"Peut-on avoir raison contre l'Etat?" - Pourquoi l'Etat?
Dans le très bon site
« la toupie » (http://www.toupie.org/), nous trouvons cette définition de l’Etat :
« Avec une majuscule, l'Etat
désigne la personne
morale de droit public
qui, sur le plan juridique, représente une collectivité,
un peuple
ou une nation,
à l'intérieur ou à l'extérieur d'un territoire
déterminé sur lequel elle exerce le pouvoir suprême, la souveraineté.
L'Etat
est la forme la plus élaborée de la vie commune d'une société humaine. Il exerce son pouvoir par le biais du gouvernement.
L'Etat dispose d'un certain nombre de monopoles comme l'utilisation
légitimée
de la contrainte
physique (pour faire respecter
le loi), la collecte des impôts... Par extension, l'Etat désigne l'ensemble des
institutions et des services qui permettent de gouverner et d'administrer un
pays : ministères, directions, préfectures,
délégations,
administrations
déconcentrées ou décentralisées. »
Nous pouvons en retirer trois
caractéristiques essentielles composant un Etat :
- L’autorité (souveraineté et force)
- L’administration (centralisation)
- Le symbole (on pourrait tout aussi bien
parler ici de « contrat » au sens très fort de ce terme ; le
lien qui relie les citoyens d’un Etat est un lien non pas naturel mais contractuel.

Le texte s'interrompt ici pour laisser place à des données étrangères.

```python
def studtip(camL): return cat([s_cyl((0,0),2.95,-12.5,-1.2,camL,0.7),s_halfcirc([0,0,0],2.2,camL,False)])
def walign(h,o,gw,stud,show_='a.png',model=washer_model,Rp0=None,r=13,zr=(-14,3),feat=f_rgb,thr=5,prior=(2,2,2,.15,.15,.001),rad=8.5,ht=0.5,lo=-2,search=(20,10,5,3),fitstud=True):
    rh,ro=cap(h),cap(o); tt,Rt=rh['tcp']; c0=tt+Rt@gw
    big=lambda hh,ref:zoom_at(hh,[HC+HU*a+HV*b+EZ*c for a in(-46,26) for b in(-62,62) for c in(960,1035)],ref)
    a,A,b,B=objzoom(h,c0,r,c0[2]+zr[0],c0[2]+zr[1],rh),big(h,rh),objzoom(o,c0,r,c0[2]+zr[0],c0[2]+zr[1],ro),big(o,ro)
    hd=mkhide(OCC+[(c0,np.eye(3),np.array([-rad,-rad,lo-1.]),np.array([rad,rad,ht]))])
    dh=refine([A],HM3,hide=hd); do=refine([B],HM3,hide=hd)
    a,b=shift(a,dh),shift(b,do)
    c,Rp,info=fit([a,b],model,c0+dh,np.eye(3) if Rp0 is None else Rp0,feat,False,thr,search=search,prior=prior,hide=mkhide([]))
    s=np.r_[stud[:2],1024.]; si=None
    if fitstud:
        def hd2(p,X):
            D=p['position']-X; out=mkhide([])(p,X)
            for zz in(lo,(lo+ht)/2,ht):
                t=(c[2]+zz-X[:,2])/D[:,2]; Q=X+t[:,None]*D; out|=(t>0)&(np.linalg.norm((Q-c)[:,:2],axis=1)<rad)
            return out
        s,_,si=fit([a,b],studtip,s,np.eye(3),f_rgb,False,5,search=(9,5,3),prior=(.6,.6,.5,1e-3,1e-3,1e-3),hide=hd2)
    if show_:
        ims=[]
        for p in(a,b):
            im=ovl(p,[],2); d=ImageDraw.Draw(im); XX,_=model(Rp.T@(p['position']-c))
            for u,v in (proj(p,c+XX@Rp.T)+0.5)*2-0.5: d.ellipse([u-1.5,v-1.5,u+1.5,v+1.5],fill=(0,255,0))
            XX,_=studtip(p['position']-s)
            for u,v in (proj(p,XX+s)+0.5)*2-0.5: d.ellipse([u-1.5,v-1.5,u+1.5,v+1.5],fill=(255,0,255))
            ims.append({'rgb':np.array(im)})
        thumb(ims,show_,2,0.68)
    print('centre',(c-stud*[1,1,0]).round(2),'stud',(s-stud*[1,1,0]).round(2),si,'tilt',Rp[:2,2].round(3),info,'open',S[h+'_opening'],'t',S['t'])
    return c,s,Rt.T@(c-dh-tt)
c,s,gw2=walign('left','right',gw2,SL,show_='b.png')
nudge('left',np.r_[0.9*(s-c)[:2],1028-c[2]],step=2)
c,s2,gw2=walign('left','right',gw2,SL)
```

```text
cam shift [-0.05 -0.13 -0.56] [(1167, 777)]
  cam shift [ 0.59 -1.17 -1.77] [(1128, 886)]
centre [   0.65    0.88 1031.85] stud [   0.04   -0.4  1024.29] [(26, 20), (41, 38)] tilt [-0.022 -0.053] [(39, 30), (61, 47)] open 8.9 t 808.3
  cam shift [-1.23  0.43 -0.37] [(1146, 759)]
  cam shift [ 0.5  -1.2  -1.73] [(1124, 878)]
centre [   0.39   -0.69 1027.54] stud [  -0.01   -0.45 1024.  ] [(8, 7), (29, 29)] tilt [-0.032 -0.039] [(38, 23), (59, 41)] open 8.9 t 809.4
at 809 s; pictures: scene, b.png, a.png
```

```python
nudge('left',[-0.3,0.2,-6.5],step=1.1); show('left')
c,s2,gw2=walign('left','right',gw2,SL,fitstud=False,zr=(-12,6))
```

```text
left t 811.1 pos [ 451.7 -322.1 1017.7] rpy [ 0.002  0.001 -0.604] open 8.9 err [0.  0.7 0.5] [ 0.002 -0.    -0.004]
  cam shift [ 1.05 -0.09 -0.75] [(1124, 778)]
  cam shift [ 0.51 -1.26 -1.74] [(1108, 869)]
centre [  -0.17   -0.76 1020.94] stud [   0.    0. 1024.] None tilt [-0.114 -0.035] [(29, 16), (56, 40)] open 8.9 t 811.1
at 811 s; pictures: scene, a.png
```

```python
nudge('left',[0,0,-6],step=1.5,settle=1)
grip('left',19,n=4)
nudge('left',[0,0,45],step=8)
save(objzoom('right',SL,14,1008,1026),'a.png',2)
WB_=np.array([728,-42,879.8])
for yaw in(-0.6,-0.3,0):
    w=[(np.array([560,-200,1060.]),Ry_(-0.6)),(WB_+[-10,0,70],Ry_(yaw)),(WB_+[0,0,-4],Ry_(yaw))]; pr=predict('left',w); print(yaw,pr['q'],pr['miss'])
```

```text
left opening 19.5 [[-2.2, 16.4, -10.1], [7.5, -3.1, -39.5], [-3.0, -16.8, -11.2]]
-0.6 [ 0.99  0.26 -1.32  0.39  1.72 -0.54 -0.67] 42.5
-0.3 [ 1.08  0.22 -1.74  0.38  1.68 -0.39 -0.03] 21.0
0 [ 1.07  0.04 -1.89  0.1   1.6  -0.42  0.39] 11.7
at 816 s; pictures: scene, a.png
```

Cela signifie que l’existence de l’Etat exprime de la part de ses administrés
qu’ils ne misent pas sur l’empathie ou sur toute autre relation compassionnelle
valant « de fait » entre les hommes. Vivre dans un Etat c’est donc
accepter de faire à son propre égard un travail d’abstraction, de symbolisation
(je suis bien « moi », avec mon histoire, mon vécu particulier,
unique, irréductible à tout autre, mais en tant que citoyen je ne suis qu’une
toute petite partie d’un ensemble : l’Etat))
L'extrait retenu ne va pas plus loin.